Frontal structure and thermohaline intrusions in the South Sea of Korea from observed data and a relocation method

Abstract

To investigate the spatial variation and temporal evolution of a shelf front within 50 km by 50 km area in the central south sea of Korea, shipboard acoustic Doppler current profiler current measurements and a hydrographic survey along closely spaced conductivity‐temperature‐depth (CTD) stations were conducted across the shelf front from 17 to 18 November 2003. The cross‐frontal structures drastically changed during the 25 hour CTD survey because cross‐frontal intrusions produced thermohaline inversions in the sloped pycnocline layer. Spatial fields of temperature and salinity are constructed here using a retrogressive vector diagram method, which relocate CTD stations using the observed currents data. In agreement with satellite‐observed sea surface temperature, the surface temperature distribution obtained from hydrographic data relocation reproduces the meandering surface front with an amplitude larger than 15 km and a wavelength of 30∼35 km. The constructed subsurface temperature and salinity fields on isopycnal surfaces reveal that the intrusions within the pycnocline layer are the crests and troughs of meandering internal fronts with vertically lagged phase.
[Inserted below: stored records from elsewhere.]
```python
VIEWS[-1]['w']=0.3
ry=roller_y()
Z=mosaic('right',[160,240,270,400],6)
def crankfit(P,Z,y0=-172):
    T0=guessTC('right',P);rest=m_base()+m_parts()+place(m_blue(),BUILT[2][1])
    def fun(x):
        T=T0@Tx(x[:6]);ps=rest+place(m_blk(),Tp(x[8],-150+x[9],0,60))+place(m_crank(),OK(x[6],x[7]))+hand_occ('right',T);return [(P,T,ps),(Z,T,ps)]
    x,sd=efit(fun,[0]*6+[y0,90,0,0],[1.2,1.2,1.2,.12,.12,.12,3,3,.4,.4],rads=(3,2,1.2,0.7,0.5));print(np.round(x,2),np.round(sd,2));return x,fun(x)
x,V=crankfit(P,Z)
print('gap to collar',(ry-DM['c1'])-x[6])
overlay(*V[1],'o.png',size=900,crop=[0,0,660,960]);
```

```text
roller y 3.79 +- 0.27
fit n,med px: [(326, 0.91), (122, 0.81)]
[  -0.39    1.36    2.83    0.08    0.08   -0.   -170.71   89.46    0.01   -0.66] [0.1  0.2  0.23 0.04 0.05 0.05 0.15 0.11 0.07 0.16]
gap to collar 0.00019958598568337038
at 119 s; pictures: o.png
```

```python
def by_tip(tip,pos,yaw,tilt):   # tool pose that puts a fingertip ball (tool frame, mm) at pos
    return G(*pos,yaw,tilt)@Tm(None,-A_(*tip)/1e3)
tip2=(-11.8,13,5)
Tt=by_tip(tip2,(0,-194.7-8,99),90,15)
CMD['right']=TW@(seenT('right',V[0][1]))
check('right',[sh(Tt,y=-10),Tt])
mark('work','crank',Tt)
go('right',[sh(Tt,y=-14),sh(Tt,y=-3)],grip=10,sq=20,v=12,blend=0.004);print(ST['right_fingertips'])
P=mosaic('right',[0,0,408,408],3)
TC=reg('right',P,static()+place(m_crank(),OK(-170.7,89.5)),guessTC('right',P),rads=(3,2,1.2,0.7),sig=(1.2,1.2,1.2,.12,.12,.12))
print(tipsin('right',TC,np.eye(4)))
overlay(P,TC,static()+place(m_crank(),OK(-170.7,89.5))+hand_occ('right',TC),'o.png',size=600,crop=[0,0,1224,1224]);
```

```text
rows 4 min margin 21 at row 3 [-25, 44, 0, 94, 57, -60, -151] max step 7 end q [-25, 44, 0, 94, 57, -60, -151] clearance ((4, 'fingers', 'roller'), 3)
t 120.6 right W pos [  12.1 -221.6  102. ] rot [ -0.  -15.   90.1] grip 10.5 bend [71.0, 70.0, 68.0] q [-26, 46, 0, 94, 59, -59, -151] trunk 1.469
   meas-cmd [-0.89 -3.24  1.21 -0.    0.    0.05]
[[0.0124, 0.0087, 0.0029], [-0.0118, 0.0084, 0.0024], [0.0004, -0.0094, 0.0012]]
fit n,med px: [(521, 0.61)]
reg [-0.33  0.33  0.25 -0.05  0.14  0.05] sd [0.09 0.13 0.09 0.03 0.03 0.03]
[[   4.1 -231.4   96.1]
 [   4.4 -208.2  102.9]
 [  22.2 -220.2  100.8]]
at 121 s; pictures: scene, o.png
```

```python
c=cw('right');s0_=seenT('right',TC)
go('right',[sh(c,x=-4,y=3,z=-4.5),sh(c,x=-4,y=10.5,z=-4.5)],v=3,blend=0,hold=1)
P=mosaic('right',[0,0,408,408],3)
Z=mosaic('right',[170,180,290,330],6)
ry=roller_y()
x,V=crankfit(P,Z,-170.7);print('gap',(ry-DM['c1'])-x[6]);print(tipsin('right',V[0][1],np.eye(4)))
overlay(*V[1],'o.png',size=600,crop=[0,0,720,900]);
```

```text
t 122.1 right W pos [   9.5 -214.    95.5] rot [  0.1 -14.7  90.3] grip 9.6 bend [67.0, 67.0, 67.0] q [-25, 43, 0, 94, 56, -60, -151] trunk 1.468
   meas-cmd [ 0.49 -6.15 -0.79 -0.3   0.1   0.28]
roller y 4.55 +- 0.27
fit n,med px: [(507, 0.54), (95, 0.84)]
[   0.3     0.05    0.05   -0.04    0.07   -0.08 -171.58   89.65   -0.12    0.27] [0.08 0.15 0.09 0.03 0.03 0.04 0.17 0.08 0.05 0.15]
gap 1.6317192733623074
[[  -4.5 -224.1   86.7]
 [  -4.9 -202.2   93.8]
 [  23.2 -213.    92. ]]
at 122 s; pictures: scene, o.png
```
Advection of the internal fronts by strong mean flow and tidal currents is found to explain short‐period variations of frontal structure. Stability analysis of the intrusion slope and the vertical phase dependence of the internal fronts suggest that the multilayered intrusions are primarily generated by baroclinic instabilities caused by the strong vertical shear in the mean flow. Analysis of along‐intrusion density ratio suggests that double diffusion can occur in our baroclinic frontal zone but its contribution to the generation of intrusion be small.